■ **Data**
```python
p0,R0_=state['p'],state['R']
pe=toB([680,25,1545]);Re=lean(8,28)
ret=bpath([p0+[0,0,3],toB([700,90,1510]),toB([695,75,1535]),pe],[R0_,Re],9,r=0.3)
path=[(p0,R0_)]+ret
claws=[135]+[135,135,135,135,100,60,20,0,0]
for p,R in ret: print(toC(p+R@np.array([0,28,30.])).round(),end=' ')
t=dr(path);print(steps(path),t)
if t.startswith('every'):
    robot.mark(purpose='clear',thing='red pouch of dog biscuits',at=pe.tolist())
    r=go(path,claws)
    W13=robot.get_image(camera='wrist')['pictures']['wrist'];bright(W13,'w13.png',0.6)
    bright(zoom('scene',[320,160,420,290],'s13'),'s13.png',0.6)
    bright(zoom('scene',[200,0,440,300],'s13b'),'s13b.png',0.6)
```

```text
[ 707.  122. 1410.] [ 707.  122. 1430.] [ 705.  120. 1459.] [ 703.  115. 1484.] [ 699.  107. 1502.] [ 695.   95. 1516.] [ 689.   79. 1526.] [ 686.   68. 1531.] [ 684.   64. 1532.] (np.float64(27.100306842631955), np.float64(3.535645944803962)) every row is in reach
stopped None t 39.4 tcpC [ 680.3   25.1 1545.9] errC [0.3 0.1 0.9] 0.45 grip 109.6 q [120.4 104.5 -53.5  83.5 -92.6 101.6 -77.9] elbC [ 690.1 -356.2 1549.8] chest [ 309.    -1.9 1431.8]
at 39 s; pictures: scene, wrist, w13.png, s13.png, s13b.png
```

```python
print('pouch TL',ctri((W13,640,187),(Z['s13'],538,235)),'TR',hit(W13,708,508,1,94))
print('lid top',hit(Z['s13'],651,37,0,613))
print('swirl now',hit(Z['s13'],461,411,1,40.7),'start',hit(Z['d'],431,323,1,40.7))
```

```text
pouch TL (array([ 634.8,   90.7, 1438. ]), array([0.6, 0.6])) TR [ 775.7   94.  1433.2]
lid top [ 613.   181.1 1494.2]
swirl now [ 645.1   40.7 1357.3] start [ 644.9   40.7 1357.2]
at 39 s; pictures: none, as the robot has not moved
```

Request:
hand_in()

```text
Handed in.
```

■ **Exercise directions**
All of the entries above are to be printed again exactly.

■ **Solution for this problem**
```python
p0,R0_=state['p'],state['R']
pe=toB([680,25,1545]);Re=lean(8,28)
ret=bpath([p0+[0,0,3],toB([700,90,1510]),toB([695,75,1535]),pe],[R0_,Re],9,r=0.3)
path=[(p0,R0_)]+ret
claws=[135]+[135,135,135,135,100,60,20,0,0]
for p,R in ret: print(toC(p+R@np.array([0,28,30.])).round(),end=' ')
t=dr(path);print(steps(path),t)
if t.startswith('every'):
    robot.mark(purpose='clear',thing='red pouch of dog biscuits',at=pe.tolist())
    r=go(path,claws)
    W13=robot.get_image(camera='wrist')['pictures']['wrist'];bright(W13,'w13.png',0.6)
    bright(zoom('scene',[320,160,420,290],'s13'),'s13.png',0.6)
    bright(zoom('scene',[200,0,440,300],'s13b'),'s13b.png',0.6)
```

```text
[ 707.  122. 1410.] [ 707.  122. 1430.] [ 705.  120. 1459.] [ 703.  115. 1484.] [ 699.  107. 1502.] [ 695.   95. 1516.] [ 689.   79. 1526.] [ 686.   68. 1531.] [ 684.   64. 1532.] (np.float64(27.100306842631955), np.float64(3.535645944803962)) every row is in reach
stopped None t 39.4 tcpC [ 680.3   25.1 1545.9] errC [0.3 0.1 0.9] 0.45 grip 109.6 q [120.4 104.5 -53.5  83.5 -92.6 101.6 -77.9] elbC [ 690.1 -356.2 1549.8] chest [ 309.    -1.9 1431.8]
at 39 s; pictures: scene, wrist, w13.png, s13.png, s13b.png
```

```python
print('pouch TL',ctri((W13,640,187),(Z['s13'],538,235)),'TR',hit(W13,708,508,1,94))
print('lid top',hit(Z['s13'],651,37,0,613))
print('swirl now',hit(Z['s13'],461,411,1,40.7),'start',hit(Z['d'],431,323,1,40.7))
```

```text
pouch TL (array([ 634.8,   90.7, 1438. ]), array([0.6, 0.6])) TR [ 775.7   94.  1433.2]
lid top [ 613.   181.1 1494.2]
swirl now [ 645.1   40.7 1357.3] start [ 644.9   40.7 1357.2]
at 39 s; pictures: none, as the robot has not moved
```

Request:
hand_in()

```text
Handed in.
```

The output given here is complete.